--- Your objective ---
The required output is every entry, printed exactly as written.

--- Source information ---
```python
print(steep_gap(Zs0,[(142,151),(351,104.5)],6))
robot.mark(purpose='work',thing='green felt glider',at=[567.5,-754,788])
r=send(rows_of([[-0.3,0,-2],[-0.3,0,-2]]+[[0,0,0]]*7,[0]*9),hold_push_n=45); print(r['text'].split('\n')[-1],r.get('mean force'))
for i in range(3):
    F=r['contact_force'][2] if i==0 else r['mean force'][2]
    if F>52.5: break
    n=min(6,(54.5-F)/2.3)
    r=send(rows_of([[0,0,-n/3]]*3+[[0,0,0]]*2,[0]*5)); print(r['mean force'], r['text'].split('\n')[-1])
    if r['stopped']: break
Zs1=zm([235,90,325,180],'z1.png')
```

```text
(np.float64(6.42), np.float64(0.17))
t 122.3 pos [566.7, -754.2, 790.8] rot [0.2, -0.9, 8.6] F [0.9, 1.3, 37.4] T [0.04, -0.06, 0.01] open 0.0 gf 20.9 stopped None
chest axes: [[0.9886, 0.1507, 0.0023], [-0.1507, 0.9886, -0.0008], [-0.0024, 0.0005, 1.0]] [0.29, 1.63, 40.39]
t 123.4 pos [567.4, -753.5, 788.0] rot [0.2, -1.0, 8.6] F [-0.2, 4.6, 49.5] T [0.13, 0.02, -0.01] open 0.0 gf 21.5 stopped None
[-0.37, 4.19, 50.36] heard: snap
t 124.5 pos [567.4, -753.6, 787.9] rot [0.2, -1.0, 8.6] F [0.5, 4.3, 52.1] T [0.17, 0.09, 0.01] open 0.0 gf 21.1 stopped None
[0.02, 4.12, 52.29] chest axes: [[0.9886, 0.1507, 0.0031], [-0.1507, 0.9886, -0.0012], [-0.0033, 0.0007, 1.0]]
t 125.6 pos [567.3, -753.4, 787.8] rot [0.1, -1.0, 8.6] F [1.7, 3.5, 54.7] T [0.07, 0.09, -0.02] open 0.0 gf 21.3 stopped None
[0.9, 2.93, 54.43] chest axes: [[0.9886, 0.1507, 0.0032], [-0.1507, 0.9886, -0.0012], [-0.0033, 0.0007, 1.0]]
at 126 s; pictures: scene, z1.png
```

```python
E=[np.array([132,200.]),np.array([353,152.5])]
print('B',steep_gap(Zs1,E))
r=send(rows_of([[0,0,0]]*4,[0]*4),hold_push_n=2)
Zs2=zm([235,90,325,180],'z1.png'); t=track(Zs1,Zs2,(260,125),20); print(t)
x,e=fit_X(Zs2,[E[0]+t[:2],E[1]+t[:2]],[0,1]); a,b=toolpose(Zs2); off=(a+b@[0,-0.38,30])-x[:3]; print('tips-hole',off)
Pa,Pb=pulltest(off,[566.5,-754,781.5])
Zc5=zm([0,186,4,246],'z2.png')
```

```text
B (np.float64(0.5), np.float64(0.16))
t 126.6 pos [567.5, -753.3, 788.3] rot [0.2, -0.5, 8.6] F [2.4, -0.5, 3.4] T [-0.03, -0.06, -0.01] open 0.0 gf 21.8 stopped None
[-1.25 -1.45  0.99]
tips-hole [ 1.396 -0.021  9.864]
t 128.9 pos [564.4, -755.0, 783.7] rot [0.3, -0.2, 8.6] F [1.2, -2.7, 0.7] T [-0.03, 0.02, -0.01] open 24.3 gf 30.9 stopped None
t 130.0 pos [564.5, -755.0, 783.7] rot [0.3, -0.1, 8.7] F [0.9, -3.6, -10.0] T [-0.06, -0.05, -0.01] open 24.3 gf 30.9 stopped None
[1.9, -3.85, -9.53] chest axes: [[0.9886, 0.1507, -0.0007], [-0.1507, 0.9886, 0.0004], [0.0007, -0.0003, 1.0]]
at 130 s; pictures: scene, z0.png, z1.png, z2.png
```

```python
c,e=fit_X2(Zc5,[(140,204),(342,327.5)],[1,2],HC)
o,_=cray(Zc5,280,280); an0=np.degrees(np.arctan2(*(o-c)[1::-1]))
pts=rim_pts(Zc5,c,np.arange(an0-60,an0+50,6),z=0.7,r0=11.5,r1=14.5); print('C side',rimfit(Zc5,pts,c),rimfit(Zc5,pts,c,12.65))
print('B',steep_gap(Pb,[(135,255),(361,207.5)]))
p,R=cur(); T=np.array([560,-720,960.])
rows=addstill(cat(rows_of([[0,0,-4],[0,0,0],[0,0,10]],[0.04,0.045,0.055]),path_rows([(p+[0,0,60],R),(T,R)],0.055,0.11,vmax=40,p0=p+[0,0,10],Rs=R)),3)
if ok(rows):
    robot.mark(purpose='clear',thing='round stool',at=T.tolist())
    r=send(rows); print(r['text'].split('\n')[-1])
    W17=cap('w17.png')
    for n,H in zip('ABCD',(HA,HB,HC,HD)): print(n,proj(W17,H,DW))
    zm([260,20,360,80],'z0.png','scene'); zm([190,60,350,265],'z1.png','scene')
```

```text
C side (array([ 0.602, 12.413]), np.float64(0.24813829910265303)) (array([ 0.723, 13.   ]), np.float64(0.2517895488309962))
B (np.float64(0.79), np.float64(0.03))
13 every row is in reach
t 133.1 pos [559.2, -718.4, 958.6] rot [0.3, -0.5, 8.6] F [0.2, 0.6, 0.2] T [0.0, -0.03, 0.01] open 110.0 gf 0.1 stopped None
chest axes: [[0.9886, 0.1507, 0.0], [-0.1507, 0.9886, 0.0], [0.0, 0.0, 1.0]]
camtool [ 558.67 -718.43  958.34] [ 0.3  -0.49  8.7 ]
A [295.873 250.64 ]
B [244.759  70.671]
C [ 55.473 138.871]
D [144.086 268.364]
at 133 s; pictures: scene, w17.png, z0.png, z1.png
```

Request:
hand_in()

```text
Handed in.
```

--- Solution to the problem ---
```python
print(steep_gap(Zs0,[(142,151),(351,104.5)],6))
robot.mark(purpose='work',thing='green felt glider',at=[567.5,-754,788])
r=send(rows_of([[-0.3,0,-2],[-0.3,0,-2]]+[[0,0,0]]*7,[0]*9),hold_push_n=45); print(r['text'].split('\n')[-1],r.get('mean force'))
for i in range(3):
    F=r['contact_force'][2] if i==0 else r['mean force'][2]
    if F>52.5: break
    n=min(6,(54.5-F)/2.3)
    r=send(rows_of([[0,0,-n/3]]*3+[[0,0,0]]*2,[0]*5)); print(r['mean force'], r['text'].split('\n')[-1])
    if r['stopped']: break
Zs1=zm([235,90,325,180],'z1.png')
```

```text
(np.float64(6.42), np.float64(0.17))
t 122.3 pos [566.7, -754.2, 790.8] rot [0.2, -0.9, 8.6] F [0.9, 1.3, 37.4] T [0.04, -0.06, 0.01] open 0.0 gf 20.9 stopped None
chest axes: [[0.9886, 0.1507, 0.0023], [-0.1507, 0.9886, -0.0008], [-0.0024, 0.0005, 1.0]] [0.29, 1.63, 40.39]
t 123.4 pos [567.4, -753.5, 788.0] rot [0.2, -1.0, 8.6] F [-0.2, 4.6, 49.5] T [0.13, 0.02, -0.01] open 0.0 gf 21.5 stopped None
[-0.37, 4.19, 50.36] heard: snap
t 124.5 pos [567.4, -753.6, 787.9] rot [0.2, -1.0, 8.6] F [0.5, 4.3, 52.1] T [0.17, 0.09, 0.01] open 0.0 gf 21.1 stopped None
[0.02, 4.12, 52.29] chest axes: [[0.9886, 0.1507, 0.0031], [-0.1507, 0.9886, -0.0012], [-0.0033, 0.0007, 1.0]]
t 125.6 pos [567.3, -753.4, 787.8] rot [0.1, -1.0, 8.6] F [1.7, 3.5, 54.7] T [0.07, 0.09, -0.02] open 0.0 gf 21.3 stopped None
[0.9, 2.93, 54.43] chest axes: [[0.9886, 0.1507, 0.0032], [-0.1507, 0.9886, -0.0012], [-0.0033, 0.0007, 1.0]]
at 126 s; pictures: scene, z1.png
```

```python
E=[np.array([132,200.]),np.array([353,152.5])]
print('B',steep_gap(Zs1,E))
r=send(rows_of([[0,0,0]]*4,[0]*4),hold_push_n=2)
Zs2=zm([235,90,325,180],'z1.png'); t=track(Zs1,Zs2,(260,125),20); print(t)
x,e=fit_X(Zs2,[E[0]+t[:2],E[1]+t[:2]],[0,1]); a,b=toolpose(Zs2); off=(a+b@[0,-0.38,30])-x[:3]; print('tips-hole',off)
Pa,Pb=pulltest(off,[566.5,-754,781.5])
Zc5=zm([0,186,4,246],'z2.png')
```

```text
B (np.float64(0.5), np.float64(0.16))
t 126.6 pos [567.5, -753.3, 788.3] rot [0.2, -0.5, 8.6] F [2.4, -0.5, 3.4] T [-0.03, -0.06, -0.01] open 0.0 gf 21.8 stopped None
[-1.25 -1.45  0.99]
tips-hole [ 1.396 -0.021  9.864]
t 128.9 pos [564.4, -755.0, 783.7] rot [0.3, -0.2, 8.6] F [1.2, -2.7, 0.7] T [-0.03, 0.02, -0.01] open 24.3 gf 30.9 stopped None
t 130.0 pos [564.5, -755.0, 783.7] rot [0.3, -0.1, 8.7] F [0.9, -3.6, -10.0] T [-0.06, -0.05, -0.01] open 24.3 gf 30.9 stopped None
[1.9, -3.85, -9.53] chest axes: [[0.9886, 0.1507, -0.0007], [-0.1507, 0.9886, 0.0004], [0.0007, -0.0003, 1.0]]
at 130 s; pictures: scene, z0.png, z1.png, z2.png
```

```python
c,e=fit_X2(Zc5,[(140,204),(342,327.5)],[1,2],HC)
o,_=cray(Zc5,280,280); an0=np.degrees(np.arctan2(*(o-c)[1::-1]))
pts=rim_pts(Zc5,c,np.arange(an0-60,an0+50,6),z=0.7,r0=11.5,r1=14.5); print('C side',rimfit(Zc5,pts,c),rimfit(Zc5,pts,c,12.65))
print('B',steep_gap(Pb,[(135,255),(361,207.5)]))
p,R=cur(); T=np.array([560,-720,960.])
rows=addstill(cat(rows_of([[0,0,-4],[0,0,0],[0,0,10]],[0.04,0.045,0.055]),path_rows([(p+[0,0,60],R),(T,R)],0.055,0.11,vmax=40,p0=p+[0,0,10],Rs=R)),3)
if ok(rows):
    robot.mark(purpose='clear',thing='round stool',at=T.tolist())
    r=send(rows); print(r['text'].split('\n')[-1])
    W17=cap('w17.png')
    for n,H in zip('ABCD',(HA,HB,HC,HD)): print(n,proj(W17,H,DW))
    zm([260,20,360,80],'z0.png','scene'); zm([190,60,350,265],'z1.png','scene')
```

```text
C side (array([ 0.602, 12.413]), np.float64(0.24813829910265303)) (array([ 0.723, 13.   ]), np.float64(0.2517895488309962))
B (np.float64(0.79), np.float64(0.03))
13 every row is in reach
t 133.1 pos [559.2, -718.4, 958.6] rot [0.3, -0.5, 8.6] F [0.2, 0.6, 0.2] T [0.0, -0.03, 0.01] open 110.0 gf 0.1 stopped None
chest axes: [[0.9886, 0.1507, 0.0], [-0.1507, 0.9886, 0.0], [0.0, 0.0, 1.0]]
camtool [ 558.67 -718.43  958.34] [ 0.3  -0.49  8.7 ]
A [295.873 250.64 ]
B [244.759  70.671]
C [ 55.473 138.871]
D [144.086 268.364]
at 133 s; pictures: scene, w17.png, z0.png, z1.png
```

Request:
hand_in()

```text
Handed in.
```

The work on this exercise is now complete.